The most significant result of the $415 million study is that low-fat diets don’t reduce heart disease risk. As the researchers put it, “Over [an average] of 8.1 years, a dietary intervention that reduced total fat intake and increased intake of vegetables, fruits and grains did not significantly reduce the risk of coronary heart disease, stroke or cardiovascular disease in postmenopausal women and achieved only modest effects on cardiovascular risk factors. . . .”These results are quite a blow to the Diet-Government Complex, that constellation of pharmaceutical companies, food processors, and government bureaucrats that have been pushing low-fat, high-carb diets on us for years. This has been a thoroughly politicized process from the start. (See this New York Times Magazine article, "What If It's All Been a Big Fat Lie?") As Malloy points out, the other major studies have consistently failed to support the fat-cholesterol-heart-disease hypothesis, but the results were always spun to distract attention from the facts. And the news media has always been too willing to merely reprint the press releases.
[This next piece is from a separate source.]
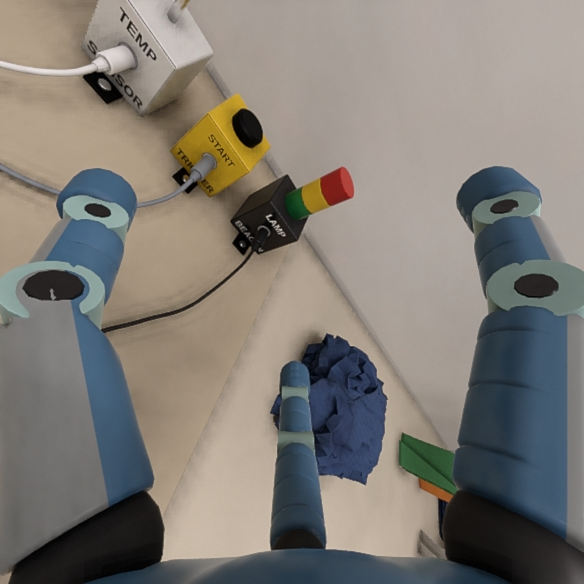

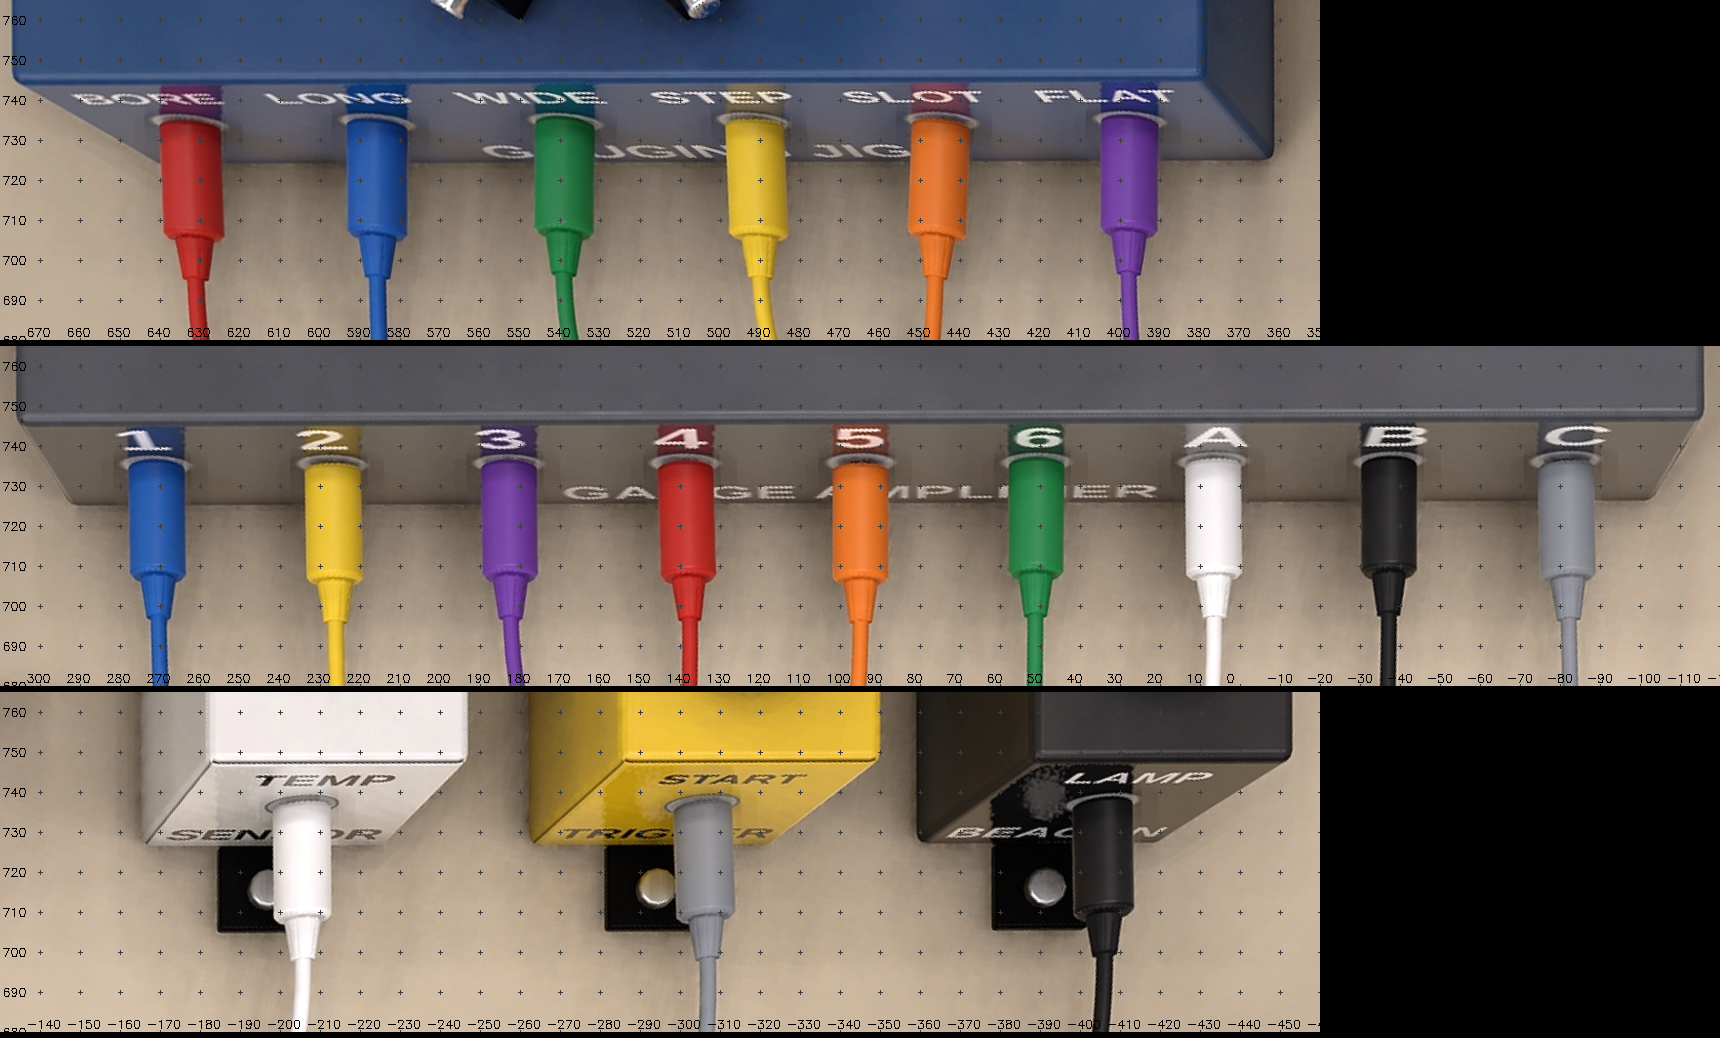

Low-fat diets didn’t even improve heart health among the population of women who had heart disease at the beginning of the study. In fact, the low-fat diet regimen was associated with a slightly increased risk of heart disease among these women.
For the scoop on such things, visit the website of The International Network of Cholesterol Skeptics . I'd also recommend Dr. Uffe Ravnskov's book, The Cholesterol Myths.
Somewhere up there, Dr. Atkins is smiling.
As Emeril Lagasse says, "Pork fat rules!"
1 comment:
This might be persuasive if there were no other studies. But all the major studies show only the weakest correlations between dietary fat/cholesterol and heart disease. This is true of the Framingham studies and the big nurses study. Malloy discusses this. Ravnskov's book goes over these and others at great length.
On the other hand, there is evidence that fat, including saturated fat, and cholesterol are protective of health, especially in older people. Framingham confirmed that.
It's always possible to say that people who did not achieve the expected results didn't reduce their fat intake enough, but after years of studies that fail to sustain the hypothesis, the best move might be to give it up.